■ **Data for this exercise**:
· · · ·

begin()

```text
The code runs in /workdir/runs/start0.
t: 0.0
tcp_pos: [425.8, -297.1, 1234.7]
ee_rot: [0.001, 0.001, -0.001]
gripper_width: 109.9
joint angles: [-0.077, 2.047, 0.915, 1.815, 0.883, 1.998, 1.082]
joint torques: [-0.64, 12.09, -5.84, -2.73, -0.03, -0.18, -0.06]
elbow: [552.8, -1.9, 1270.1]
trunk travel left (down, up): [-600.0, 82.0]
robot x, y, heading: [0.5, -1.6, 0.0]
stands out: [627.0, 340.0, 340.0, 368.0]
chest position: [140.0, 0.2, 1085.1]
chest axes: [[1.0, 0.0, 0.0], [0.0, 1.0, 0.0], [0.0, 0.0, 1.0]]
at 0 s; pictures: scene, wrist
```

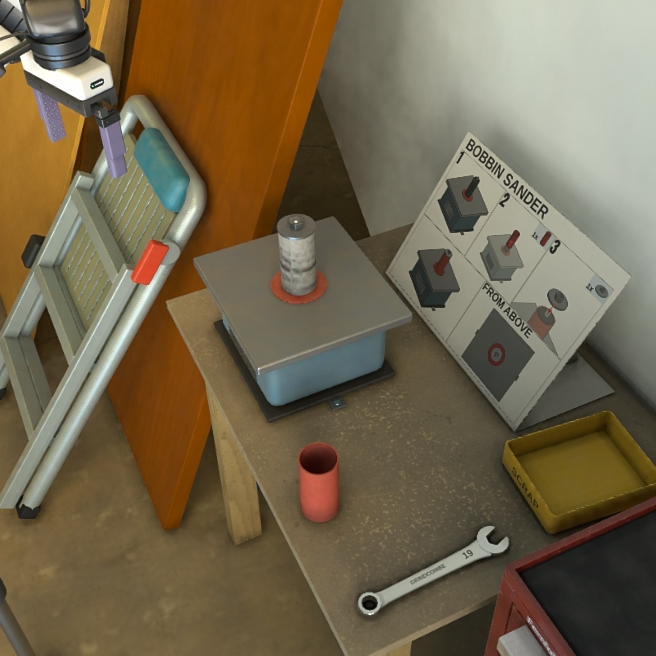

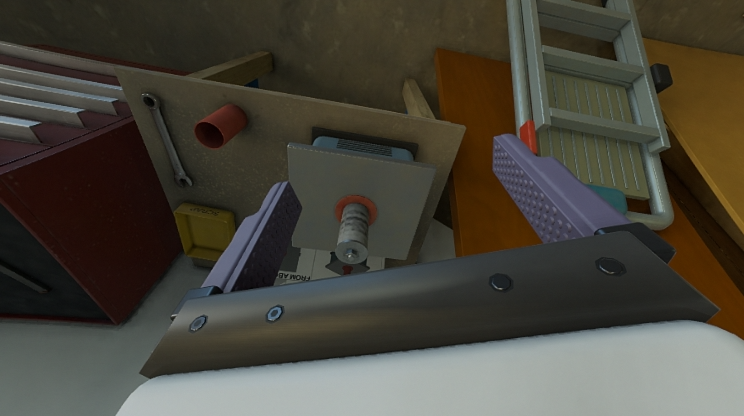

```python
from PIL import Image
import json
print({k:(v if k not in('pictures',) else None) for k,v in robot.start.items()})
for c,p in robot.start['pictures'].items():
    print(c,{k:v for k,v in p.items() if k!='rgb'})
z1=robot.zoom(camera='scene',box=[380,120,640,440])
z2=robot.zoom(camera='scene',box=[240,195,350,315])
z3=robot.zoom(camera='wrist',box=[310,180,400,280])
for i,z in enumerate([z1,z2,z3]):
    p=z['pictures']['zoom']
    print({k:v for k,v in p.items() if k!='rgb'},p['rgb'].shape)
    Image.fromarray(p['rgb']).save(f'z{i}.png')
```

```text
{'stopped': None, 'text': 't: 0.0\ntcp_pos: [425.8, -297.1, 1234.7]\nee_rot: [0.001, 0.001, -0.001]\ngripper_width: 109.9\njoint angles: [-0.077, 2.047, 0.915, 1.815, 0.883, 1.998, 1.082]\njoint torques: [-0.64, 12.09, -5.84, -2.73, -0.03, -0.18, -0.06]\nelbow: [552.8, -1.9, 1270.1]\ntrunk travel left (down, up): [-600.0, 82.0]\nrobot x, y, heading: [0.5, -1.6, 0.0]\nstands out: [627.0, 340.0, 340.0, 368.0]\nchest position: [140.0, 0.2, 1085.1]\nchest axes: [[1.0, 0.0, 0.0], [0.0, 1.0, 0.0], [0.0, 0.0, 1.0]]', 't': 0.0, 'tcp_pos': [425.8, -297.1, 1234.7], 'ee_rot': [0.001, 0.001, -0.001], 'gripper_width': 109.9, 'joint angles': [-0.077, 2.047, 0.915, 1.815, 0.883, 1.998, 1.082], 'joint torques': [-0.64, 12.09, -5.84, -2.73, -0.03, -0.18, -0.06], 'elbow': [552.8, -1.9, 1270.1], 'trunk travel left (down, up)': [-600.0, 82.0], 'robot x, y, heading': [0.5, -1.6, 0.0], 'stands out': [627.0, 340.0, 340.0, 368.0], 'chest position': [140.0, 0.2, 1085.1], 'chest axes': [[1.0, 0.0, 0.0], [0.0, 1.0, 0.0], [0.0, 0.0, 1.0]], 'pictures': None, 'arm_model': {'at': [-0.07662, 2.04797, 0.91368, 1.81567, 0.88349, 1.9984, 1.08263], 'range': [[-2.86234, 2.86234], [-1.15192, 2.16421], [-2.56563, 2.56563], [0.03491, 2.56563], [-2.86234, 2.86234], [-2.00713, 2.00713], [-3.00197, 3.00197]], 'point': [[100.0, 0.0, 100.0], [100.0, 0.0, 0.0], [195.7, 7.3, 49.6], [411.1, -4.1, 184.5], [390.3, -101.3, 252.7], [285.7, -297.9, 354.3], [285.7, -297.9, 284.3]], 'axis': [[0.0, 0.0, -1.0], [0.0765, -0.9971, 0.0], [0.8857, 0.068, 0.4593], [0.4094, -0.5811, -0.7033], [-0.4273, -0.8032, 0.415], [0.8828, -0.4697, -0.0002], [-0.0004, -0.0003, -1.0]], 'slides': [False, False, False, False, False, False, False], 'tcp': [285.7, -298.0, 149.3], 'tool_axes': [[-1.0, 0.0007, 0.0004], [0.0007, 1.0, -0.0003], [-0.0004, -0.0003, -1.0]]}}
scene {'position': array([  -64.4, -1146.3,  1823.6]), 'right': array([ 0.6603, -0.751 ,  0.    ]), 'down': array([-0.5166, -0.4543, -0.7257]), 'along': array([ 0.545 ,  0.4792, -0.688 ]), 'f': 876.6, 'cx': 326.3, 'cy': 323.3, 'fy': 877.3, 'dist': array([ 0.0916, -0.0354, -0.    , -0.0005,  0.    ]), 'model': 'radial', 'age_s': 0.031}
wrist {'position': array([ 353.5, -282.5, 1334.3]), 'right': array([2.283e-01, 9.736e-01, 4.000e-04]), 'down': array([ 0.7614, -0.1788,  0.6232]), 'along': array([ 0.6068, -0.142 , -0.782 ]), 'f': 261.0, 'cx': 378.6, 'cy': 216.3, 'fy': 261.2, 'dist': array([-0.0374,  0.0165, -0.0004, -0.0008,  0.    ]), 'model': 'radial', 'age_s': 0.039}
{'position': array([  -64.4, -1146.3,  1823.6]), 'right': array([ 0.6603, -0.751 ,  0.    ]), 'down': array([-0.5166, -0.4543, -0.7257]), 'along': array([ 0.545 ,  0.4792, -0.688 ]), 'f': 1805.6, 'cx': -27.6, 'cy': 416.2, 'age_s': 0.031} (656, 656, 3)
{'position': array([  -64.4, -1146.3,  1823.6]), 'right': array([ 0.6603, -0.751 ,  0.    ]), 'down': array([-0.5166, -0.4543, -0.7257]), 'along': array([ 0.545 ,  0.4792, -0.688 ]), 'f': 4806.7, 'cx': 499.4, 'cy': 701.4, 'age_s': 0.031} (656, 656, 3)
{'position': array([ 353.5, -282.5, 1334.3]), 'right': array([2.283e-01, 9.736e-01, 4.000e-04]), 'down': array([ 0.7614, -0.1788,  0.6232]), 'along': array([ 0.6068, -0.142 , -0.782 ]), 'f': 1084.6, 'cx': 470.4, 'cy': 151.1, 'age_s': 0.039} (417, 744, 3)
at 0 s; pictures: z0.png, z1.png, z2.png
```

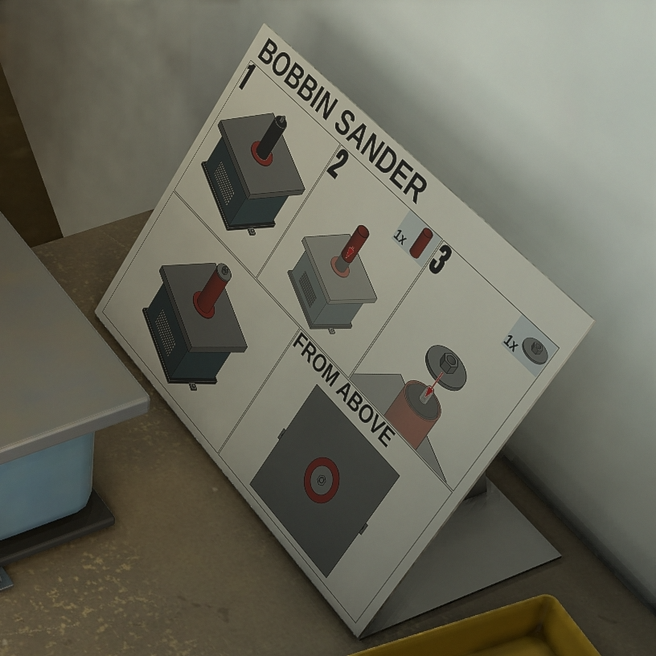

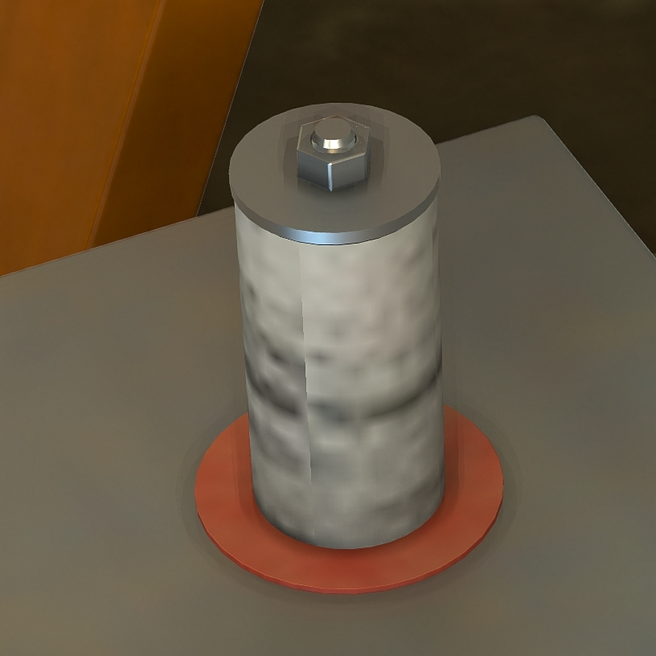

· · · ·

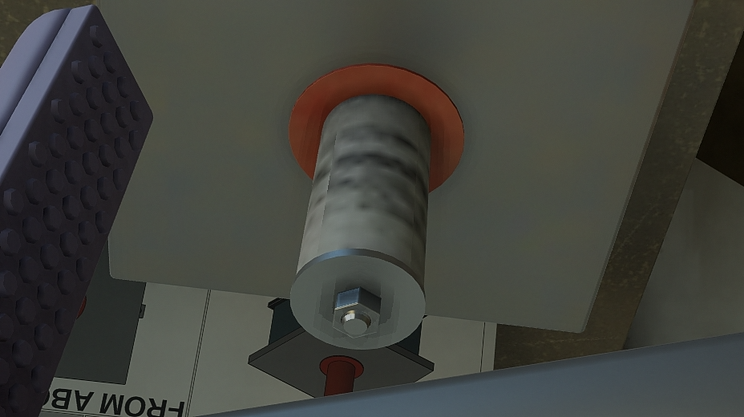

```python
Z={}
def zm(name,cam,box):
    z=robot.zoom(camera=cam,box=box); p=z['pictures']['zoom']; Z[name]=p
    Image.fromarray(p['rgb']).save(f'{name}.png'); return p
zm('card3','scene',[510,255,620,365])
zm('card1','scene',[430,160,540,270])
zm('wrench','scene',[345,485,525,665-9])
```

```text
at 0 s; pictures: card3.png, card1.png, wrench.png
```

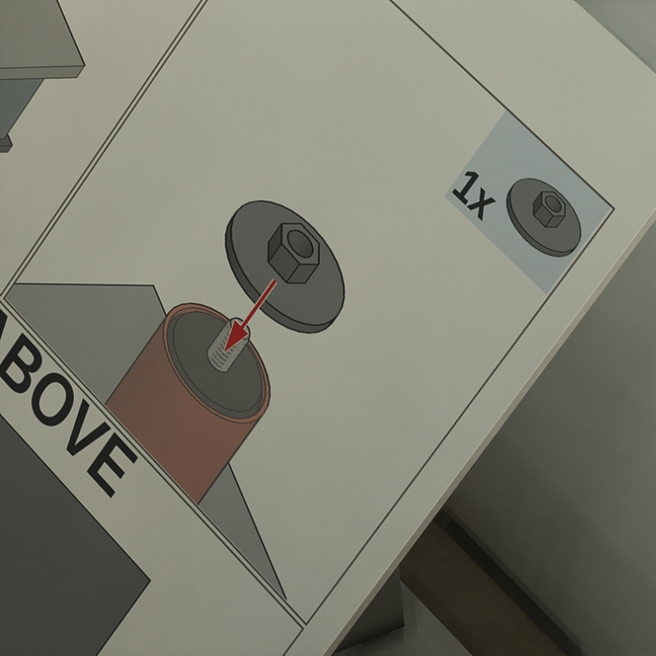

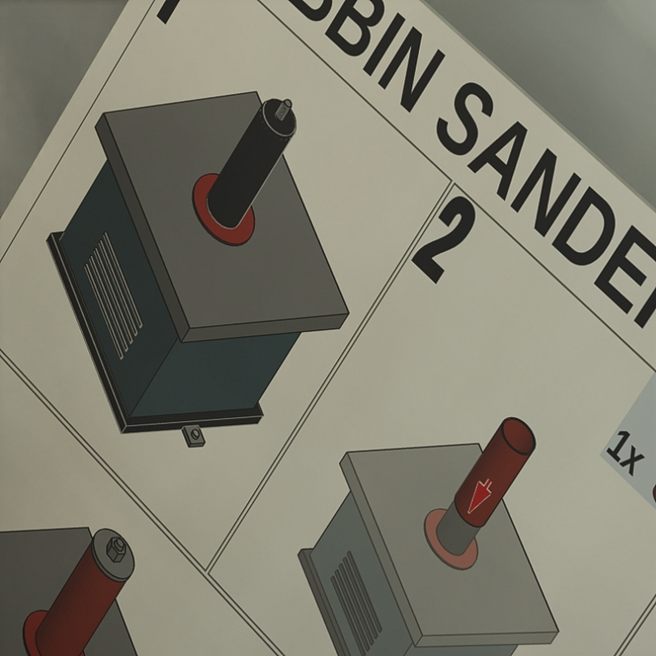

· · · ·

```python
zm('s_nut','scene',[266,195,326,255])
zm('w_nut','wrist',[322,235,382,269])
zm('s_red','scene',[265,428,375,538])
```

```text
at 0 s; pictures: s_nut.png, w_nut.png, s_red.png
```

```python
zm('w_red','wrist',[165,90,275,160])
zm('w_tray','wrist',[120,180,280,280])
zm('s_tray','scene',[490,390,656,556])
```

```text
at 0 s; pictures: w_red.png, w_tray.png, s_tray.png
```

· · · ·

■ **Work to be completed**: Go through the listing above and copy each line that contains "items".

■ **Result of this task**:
print({k:(v if k not in('pictures',) else None) for k,v in robot.start.items()})
for c,p in robot.start['pictures'].items():
    print(c,{k:v for k,v in p.items() if k!='rgb'})
    print({k:v for k,v in p.items() if k!='rgb'},p['rgb'].shape)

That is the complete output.